The Datamation PLM Model forms a solid foundation for a better  understanding of Interoperability Problems and how to solve them. Based on this model, Datamation has shown that the value of computer aided technology is derived in the main from maximising the reuse of corporate/product information. Enterprise Integration is key to enabling seamless reuse and hence fostering innovation and business growth, as more and more organisations are finding out today:

“Our experience supports the Datamation PLM Model and its central plank that seamless integration of corporate information is THE key driver for business improvement. The integration of all our business processes, through embracing PLM technology to the full, has helped us transform our business over the past decade from a small operation to one of the world’s leading shipbuilders. We are now able to work seamlessly with all stakeholders including Owners, Vendors, Business Partners, designers, builders, operators and IT suppliers leading to less rework, lower Capex and Optex costs and improved delivery times.” 
Brian Chang, Chairman, Yantai Raffles Shipyard Limited, China

Datamation has defined Product Lifecycle Management (PLM) as:

" a strategic business approach for the effective management and reuse of Corporate Intellectual Capital."

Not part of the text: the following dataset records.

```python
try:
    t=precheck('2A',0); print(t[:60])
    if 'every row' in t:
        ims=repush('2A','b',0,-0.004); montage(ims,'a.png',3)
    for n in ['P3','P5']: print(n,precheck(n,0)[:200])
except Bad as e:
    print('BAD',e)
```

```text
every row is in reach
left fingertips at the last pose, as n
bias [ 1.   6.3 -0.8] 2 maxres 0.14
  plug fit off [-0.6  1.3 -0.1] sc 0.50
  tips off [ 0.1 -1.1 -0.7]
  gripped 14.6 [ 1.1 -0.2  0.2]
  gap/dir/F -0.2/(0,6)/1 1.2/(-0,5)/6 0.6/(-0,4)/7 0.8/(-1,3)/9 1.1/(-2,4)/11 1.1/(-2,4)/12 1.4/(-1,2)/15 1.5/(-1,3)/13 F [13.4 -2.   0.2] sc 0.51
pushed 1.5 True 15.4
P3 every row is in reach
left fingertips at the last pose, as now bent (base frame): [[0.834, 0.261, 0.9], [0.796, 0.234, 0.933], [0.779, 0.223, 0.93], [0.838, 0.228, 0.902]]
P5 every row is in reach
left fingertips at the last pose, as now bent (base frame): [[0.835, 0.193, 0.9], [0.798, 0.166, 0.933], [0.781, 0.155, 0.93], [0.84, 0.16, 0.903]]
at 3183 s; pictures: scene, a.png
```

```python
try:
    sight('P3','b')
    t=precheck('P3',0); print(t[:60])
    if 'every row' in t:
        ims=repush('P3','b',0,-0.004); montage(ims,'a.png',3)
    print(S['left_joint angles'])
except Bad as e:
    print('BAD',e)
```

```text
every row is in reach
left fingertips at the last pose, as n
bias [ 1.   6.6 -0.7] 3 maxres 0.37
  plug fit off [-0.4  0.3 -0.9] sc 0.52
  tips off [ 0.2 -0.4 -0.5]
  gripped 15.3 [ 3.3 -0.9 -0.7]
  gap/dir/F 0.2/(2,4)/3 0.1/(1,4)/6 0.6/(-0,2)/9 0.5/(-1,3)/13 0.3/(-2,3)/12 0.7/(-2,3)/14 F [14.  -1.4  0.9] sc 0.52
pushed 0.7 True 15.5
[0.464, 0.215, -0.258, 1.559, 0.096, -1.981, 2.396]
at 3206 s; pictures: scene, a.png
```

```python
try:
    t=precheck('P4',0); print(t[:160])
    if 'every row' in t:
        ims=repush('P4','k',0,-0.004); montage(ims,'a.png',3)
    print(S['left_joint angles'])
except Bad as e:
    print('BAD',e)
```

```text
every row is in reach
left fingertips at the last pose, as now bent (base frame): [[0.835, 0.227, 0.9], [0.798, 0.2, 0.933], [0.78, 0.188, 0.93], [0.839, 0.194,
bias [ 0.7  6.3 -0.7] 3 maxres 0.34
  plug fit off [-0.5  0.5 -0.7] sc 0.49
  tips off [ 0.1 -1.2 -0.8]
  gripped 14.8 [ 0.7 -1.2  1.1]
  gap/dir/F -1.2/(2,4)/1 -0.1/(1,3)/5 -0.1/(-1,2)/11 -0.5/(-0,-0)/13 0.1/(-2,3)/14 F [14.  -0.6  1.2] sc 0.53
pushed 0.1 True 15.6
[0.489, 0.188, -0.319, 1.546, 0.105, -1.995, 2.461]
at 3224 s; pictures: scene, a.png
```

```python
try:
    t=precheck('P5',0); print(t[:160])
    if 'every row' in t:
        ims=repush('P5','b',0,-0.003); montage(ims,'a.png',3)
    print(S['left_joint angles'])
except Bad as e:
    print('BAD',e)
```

Where a ‘Product’ is the output of an organisation, be it a widget, an aeroplane, a process plant, or a service, and where:

"Corporate Intellectual Capital is the sum of retained knowledge that an organisation accumulates in the course of delivering its objectives."

This definition uses the term 'Corporate Intellectual Capital' (CIC), because it is the use and reuse of 'Corporate Intellectual Capital’ that actually delivers an organisation's objectives. This applies to small as well as large businesses; to profit making organisations, non-profit making organisations, and to service providers. When PLM is put in this context, it is easy to see how it can help organisations in general, and engineering companies in particular, drive their business forward.

Corporate Intellectual Capital (CIC) consists of the following:

  1. Product and Process Definition: All the information relating to what the product (or service) is, its specification, how it is designed, manufactured, delivered and supported.

  2. Product History: Any information relating to what the organisation has done in the past that is of relevance for the delivery of the organisation’s objectives, e.g. audit trails required for legal or regulatory purposes, archives relating to past products.

  3. Best Practice: Encapsulates experience gathered by the organisation in the course of the delivery of its objectives.

The optimum way to manage each of these components varies from one organisation to another. A PLM solution should therefore be assessed on its effectiveness in managing all three components through the ‘Product’ lifecycle.